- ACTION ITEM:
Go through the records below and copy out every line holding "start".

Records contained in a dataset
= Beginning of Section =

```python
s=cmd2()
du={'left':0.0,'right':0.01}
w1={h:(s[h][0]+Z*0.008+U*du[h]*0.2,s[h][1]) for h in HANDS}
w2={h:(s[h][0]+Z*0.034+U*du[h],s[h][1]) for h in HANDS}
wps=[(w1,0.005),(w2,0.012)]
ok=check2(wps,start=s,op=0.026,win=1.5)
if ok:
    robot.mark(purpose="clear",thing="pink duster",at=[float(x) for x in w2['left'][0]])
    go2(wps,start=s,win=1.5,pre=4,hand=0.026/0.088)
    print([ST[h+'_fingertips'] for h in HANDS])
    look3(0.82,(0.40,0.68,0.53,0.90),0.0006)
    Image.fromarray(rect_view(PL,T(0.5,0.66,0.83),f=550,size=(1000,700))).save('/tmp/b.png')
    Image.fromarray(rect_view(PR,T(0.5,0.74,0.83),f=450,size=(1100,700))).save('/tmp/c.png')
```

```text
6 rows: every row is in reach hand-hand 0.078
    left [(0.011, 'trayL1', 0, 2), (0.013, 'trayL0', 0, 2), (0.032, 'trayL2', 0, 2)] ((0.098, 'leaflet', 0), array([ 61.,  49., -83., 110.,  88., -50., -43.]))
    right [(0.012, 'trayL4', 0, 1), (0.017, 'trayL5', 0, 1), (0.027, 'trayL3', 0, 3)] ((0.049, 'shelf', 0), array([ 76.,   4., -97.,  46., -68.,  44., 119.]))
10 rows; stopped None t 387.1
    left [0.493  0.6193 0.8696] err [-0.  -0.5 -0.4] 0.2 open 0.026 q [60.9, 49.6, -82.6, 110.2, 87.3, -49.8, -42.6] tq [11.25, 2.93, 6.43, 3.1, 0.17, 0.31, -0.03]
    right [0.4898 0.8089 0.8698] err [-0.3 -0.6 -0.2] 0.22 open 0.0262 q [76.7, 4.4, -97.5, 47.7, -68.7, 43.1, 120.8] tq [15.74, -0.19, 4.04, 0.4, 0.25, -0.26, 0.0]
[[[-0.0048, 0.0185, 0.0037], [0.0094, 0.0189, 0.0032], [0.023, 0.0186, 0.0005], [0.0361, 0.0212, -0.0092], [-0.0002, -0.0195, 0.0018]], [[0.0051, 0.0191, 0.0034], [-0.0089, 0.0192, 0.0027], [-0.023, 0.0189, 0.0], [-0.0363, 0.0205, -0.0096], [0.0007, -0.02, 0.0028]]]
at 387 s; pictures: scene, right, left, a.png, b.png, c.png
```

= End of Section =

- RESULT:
ok=check2(wps,start=s,op=0.026,win=1.5)
    go2(wps,start=s,win=1.5,pre=4,hand=0.026/0.088)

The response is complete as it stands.